= Ronald Mackenzie =

Scottish dramatist (c. 1903–1932)

Ronald Mackenzie (c. 1903 – 12 August 1932) was a Scottish dramatist known for writing two plays, Musical Chairs and The Maitlands before he was killed in a car crash in France.

==History==
Mackenzie began his stage career as an actor before becoming stage manager for Edgar Wallace, who encouraged his writing.

His Musical Chairs, which chronicled the experiences of an English family in Galicia, Poland, was variously hailed by critics as the best first play and the best play since the (1914–1918) war.

According to one source, Musical Chairs, dubbed "play of the year", was his fourth play but the first to be produced, and then only after five rejections and five rewrites. It was first staged in November 1931 at the Arts Theatre, then transferred to London's West End.
American critics were divided as to its merits, but it was picked up by Gilbert Miller in May 1932 and was scheduled for production on the New York stage in the Fall or Winter of 1932–33.

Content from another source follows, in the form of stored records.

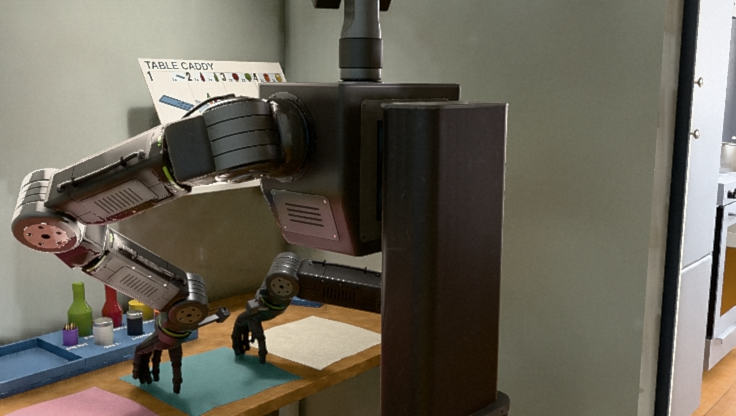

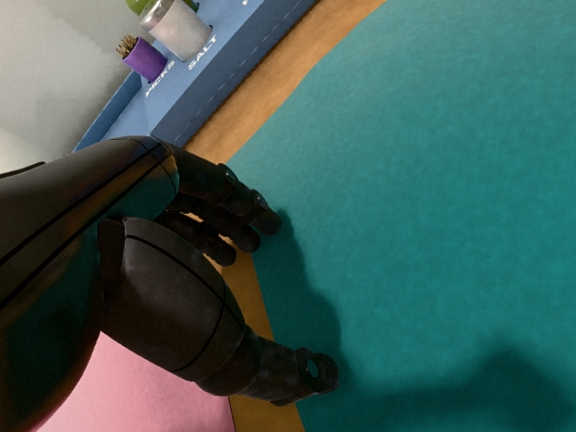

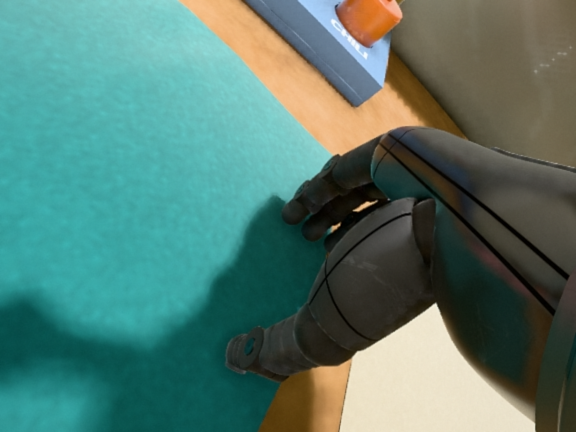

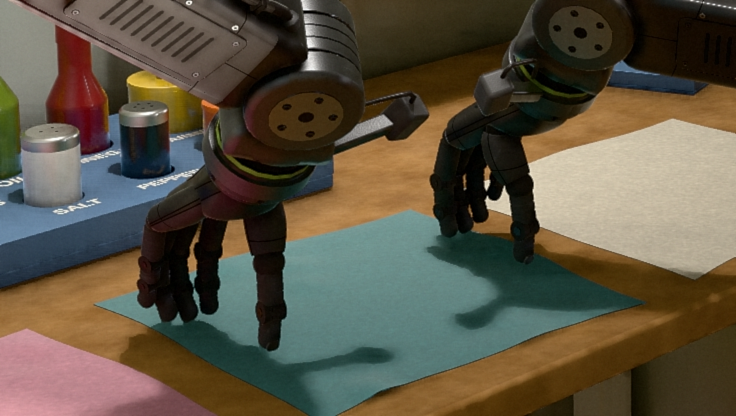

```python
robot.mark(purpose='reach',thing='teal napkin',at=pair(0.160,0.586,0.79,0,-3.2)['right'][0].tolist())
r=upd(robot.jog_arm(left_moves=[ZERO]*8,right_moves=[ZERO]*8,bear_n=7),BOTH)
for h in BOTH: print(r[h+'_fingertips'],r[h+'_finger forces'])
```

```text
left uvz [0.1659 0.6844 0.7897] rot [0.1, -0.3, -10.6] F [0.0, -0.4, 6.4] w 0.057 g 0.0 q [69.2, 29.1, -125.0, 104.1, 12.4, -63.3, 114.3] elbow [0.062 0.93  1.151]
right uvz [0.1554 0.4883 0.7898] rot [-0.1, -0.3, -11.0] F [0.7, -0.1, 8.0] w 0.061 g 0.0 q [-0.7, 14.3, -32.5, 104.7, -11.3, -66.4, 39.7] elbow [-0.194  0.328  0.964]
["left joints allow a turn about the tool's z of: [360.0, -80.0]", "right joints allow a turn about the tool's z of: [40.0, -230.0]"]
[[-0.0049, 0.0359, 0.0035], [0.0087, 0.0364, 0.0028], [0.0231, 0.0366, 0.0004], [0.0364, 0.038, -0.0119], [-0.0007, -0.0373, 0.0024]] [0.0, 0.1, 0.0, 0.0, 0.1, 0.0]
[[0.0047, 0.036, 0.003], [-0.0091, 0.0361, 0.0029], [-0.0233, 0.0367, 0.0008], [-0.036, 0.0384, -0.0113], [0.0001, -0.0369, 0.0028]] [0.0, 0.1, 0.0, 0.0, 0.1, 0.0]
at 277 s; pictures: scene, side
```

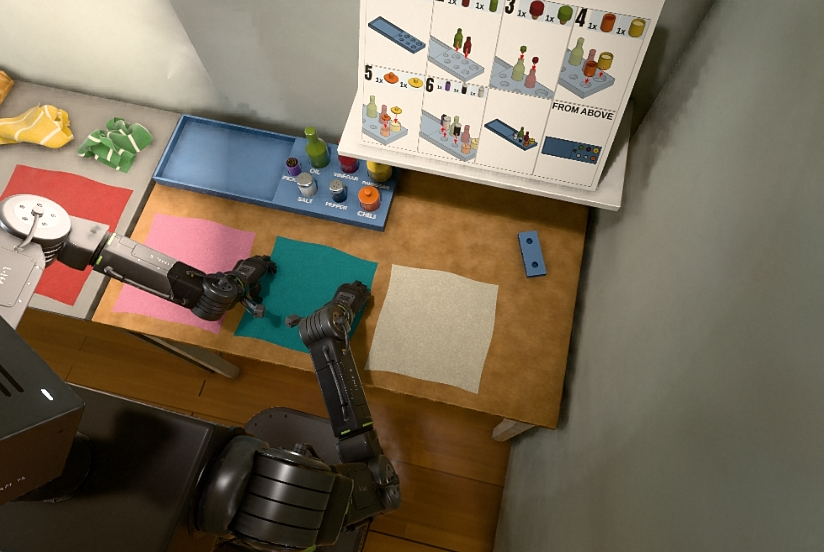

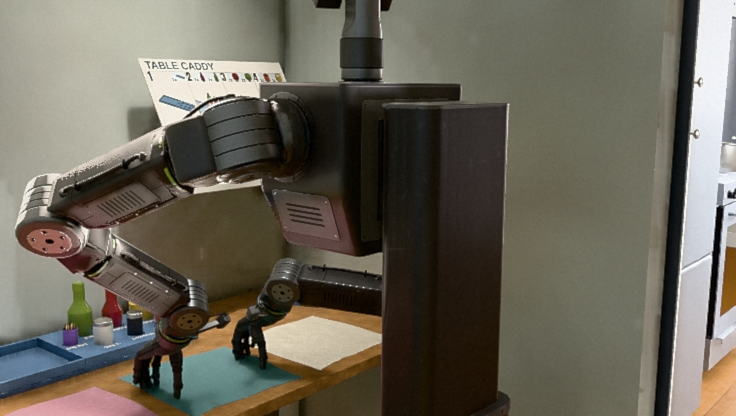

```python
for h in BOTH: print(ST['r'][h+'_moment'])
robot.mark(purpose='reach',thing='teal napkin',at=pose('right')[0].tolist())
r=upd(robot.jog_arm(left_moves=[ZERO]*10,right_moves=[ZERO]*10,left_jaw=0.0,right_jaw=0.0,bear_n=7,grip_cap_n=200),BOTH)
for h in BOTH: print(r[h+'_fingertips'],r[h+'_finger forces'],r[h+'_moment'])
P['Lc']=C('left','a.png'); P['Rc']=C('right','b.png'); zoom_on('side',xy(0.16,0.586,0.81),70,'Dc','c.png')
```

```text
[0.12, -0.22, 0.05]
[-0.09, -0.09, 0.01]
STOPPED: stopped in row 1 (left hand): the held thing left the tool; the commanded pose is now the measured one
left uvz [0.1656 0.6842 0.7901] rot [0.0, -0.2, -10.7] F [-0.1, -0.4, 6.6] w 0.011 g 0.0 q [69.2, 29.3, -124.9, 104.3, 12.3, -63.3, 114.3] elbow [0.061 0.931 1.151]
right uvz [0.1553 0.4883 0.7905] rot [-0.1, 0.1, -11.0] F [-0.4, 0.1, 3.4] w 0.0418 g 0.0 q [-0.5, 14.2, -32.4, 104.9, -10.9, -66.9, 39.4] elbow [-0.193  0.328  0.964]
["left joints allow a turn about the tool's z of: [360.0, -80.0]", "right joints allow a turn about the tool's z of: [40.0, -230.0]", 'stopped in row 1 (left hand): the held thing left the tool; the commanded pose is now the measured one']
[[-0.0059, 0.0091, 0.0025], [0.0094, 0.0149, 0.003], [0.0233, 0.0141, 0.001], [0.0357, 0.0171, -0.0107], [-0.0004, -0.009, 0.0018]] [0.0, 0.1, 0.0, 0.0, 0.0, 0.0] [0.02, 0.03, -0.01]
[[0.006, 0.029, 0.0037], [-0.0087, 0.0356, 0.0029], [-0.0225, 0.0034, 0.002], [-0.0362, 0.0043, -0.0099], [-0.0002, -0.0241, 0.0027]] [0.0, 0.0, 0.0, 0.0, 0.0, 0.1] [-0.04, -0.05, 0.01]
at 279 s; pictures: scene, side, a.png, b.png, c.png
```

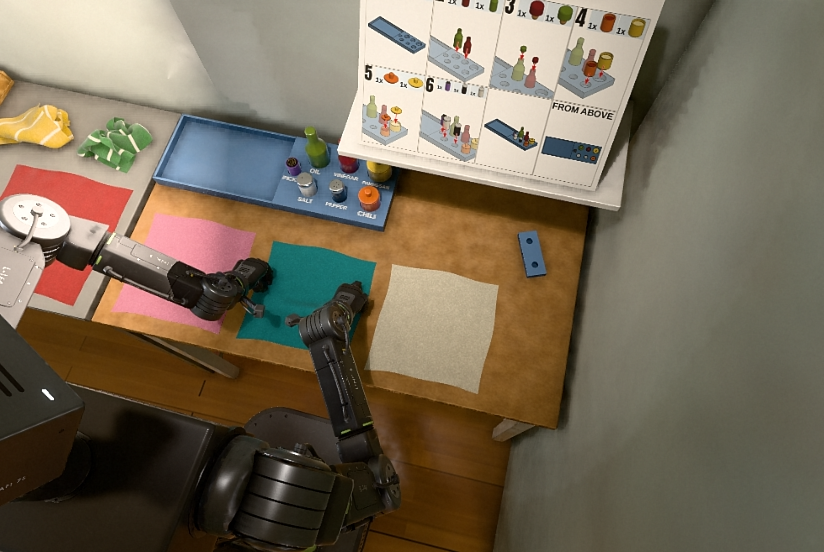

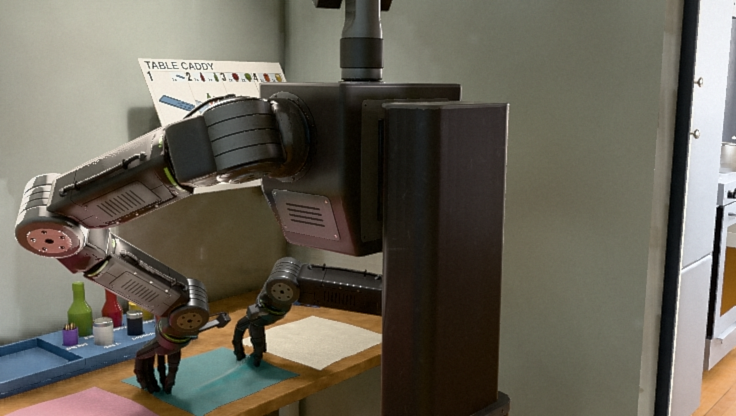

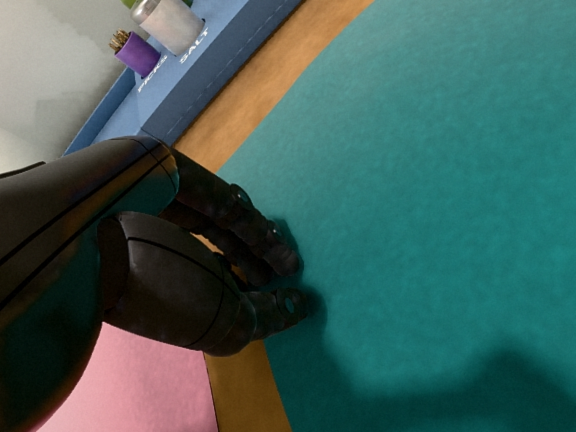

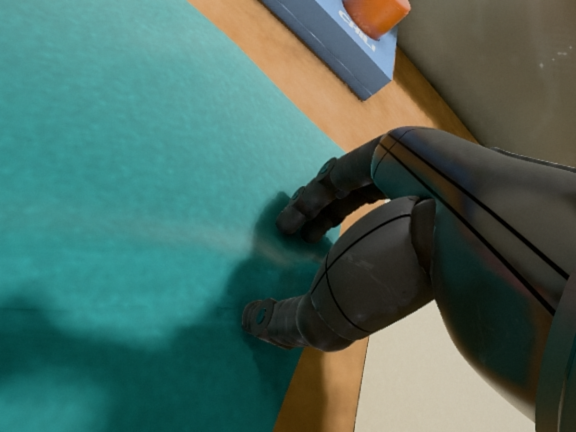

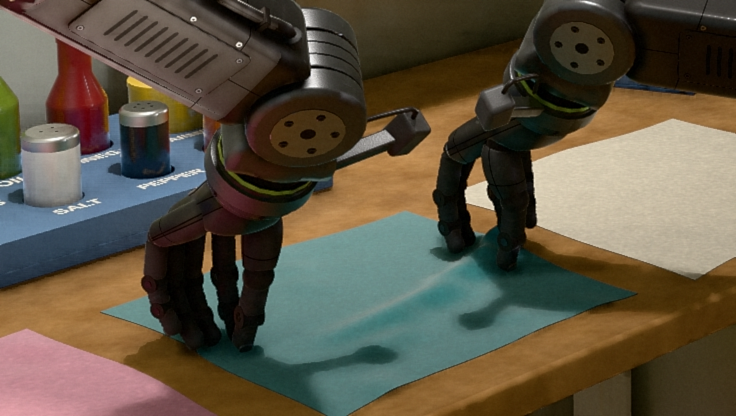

Mackenzie died as the result of a motor vehicle accident near Beauvais, France. His play Musical Chairs was currently enjoying a successful run at the Criterion Theatre, London.

The Maitlands, produced after his death, was praised for clever comic writing in presenting the interactions of an ill-assorted family in the sitting-room of their once fashionable, but now squalid, home in a "dead seaside town". One critic compared his sharp and bitterly ironic writing to that of Tchekov, but with a falsely optimistic final resolution.